La question de reculer davantage les frontières de l’Exposition revient sur le tapis à compter de 1959 dans l’espoir d’y attirer un plus grand nombre d’exposants et de se voir accorder de meilleures subventions. Comparativement aux autres expositions, celle de Baie-Egmont et de Mont-Carmel n’est pas aussi avantagée au chapitre des octrois attribués annuellement par la Province. En 1960, elle reçoit 1 200$ alors que les expositions d’Alberton et de Crapaud, convrant de plus grands territoires, reçoivent chacune 3 000$ et celle de Kings-Est touche 1 750$. Les directeurs font aussi des efforts pour mieux attirer et accommoder les exposants d’animaux. En 1957, ils construisent la première de plusieurs bâtisses pour abriter les animaux.

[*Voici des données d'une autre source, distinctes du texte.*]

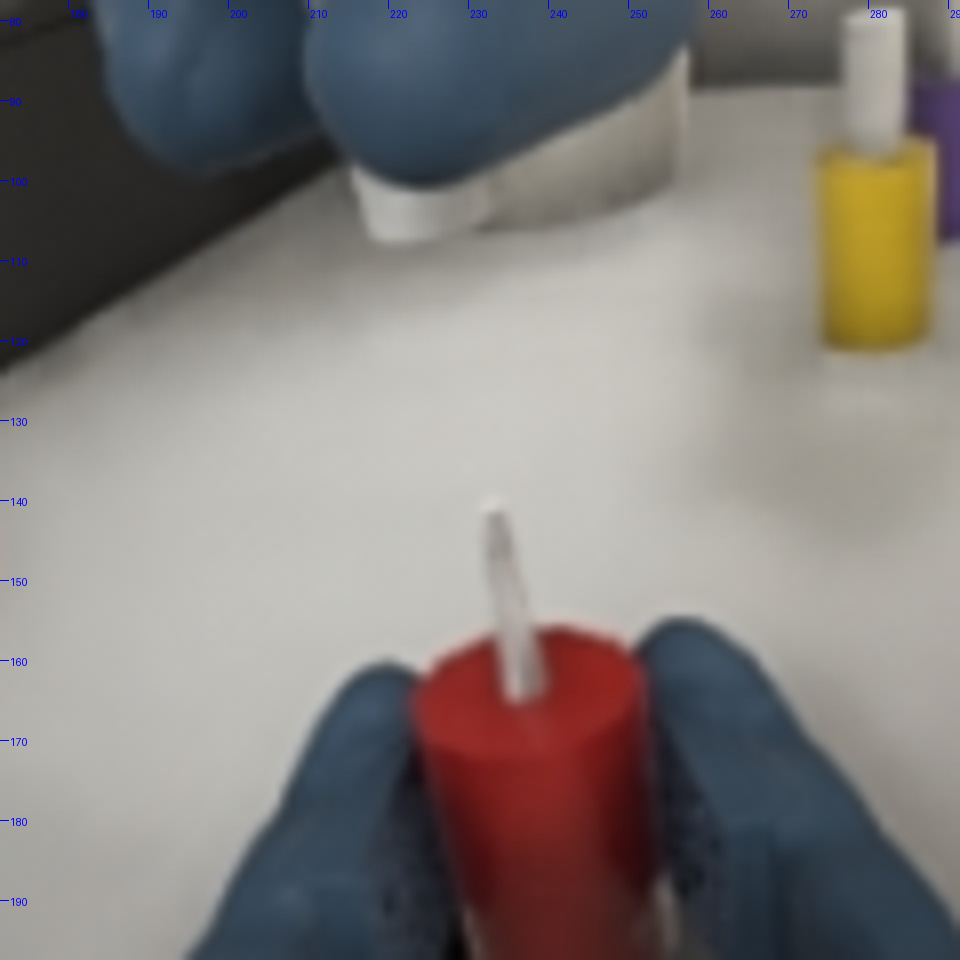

Lors de l’assemblée annuelle de 1962, les membres acceptent d’étendre la frontière pour inclure les lots 1 à 12. Le territoire comprend donc maintenant toute la partie du comté de Prince à l’ouest du chemin St. Eleanors.

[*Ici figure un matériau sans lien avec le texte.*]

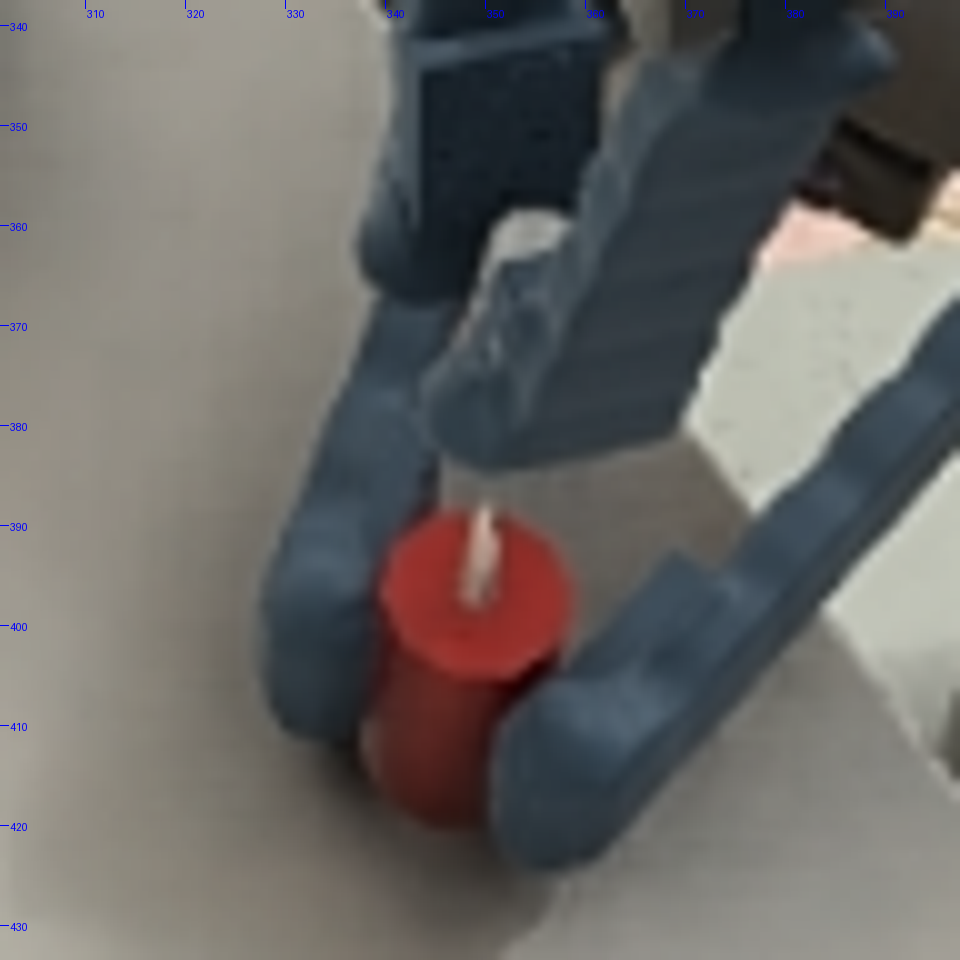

La question d’ouvrir à tout le comté de Prince n’est pas oubliée pour autant, revenant périodiquement sur le tapis. Il faut souligner qu’au cours des années 1960, un certain rajeunissement se produit au sein de la direction de l’Exposition et on se montre de plus en plus ouverts à des changements importants. En 1962, Louis Cormier, un jeune agriculteur dynamique, appelé à jouer un rôle important dans l’évolution de l’organisme, est nommé directeur. En 1964, le secrétaire-trésorier en poste depuis 1929, Charles M. Arsenault, se retire et est remplacé par Cyrus J. Gallant. Ce dernier écrit d’ailleurs en 1967 au sous-ministre de l’Agriculture, Stewart C. Wright, pour lui demander son avis concernant l’ouverture de l’Exposition à tout le comté de Prince. Dans la même correspondance, il demande au ministère une somme supplémentaire à l’octroi annuel. Bien qu’un de ses employés ait suggéré aux directeurs l’année précédente d’ouvrir à tout le comté, le haut fonctionnaire se montre réticent à ce sujet. Sa réponse reflète assez bien la pensée de plusieurs directeurs et amis de l’exposition acadienne :
Je ne voudrais pas voir votre exposition s’agrandir si cela allait nuire à la participation des gens de votre région. J’ai toujours estimé que l’Exposition de Baie-Egmont était unique parce qu’elle donne une chance à votre monde d’exposer leurs produits, et je me demande si quelque chose de ceci serait perdu si vous étendiez vos frontières.
Mais chez les directeurs, il est bien clair que quelque chose doit être fait pour assurer la survie de l’Exposition. Malgré l’expansion territoriale de 1962 et la construction de quelques granges, on ne réussit pas à attirer suffisamment d’exposants d’animaux et l’intérêt local ne cesse de diminuer. À l’assemblée annuelle de 1968, Louis Cormier rappelle que les prix offerts pour les compétitions des animaux ne sont pas assez élevés pour compenser tout le temps et tout le travail que l’exposant doit consacrer pour préparer ses animaux et les amener sur le terrain. Il ajoute aussi » que ce n’est pas intéressant parce qu’il n’y a pas assez de compétitions « .
L’intérêt que Louis Cormier manifeste pour l’avenir de l’institution lui mérite la présidence dès l’assemblée annuelle de 1969. À la même occasion, le jeune enseignant et diplômé universitaire, Raymond Bernard, devient le nouveau secrétaire-trésorier de l’Association. Tous les deux sont du village de Saint-Philippe où pendant leur jeunesse ils avaient été membres actifs du Club 4-H et, à ce titre, avaient régulièrement participé à l’Exposition. Le leadership de ce jeune duo conduira l’Exposition vers une transformation importante, en commençant par son ouverture à tout le comté de Prince en 1970.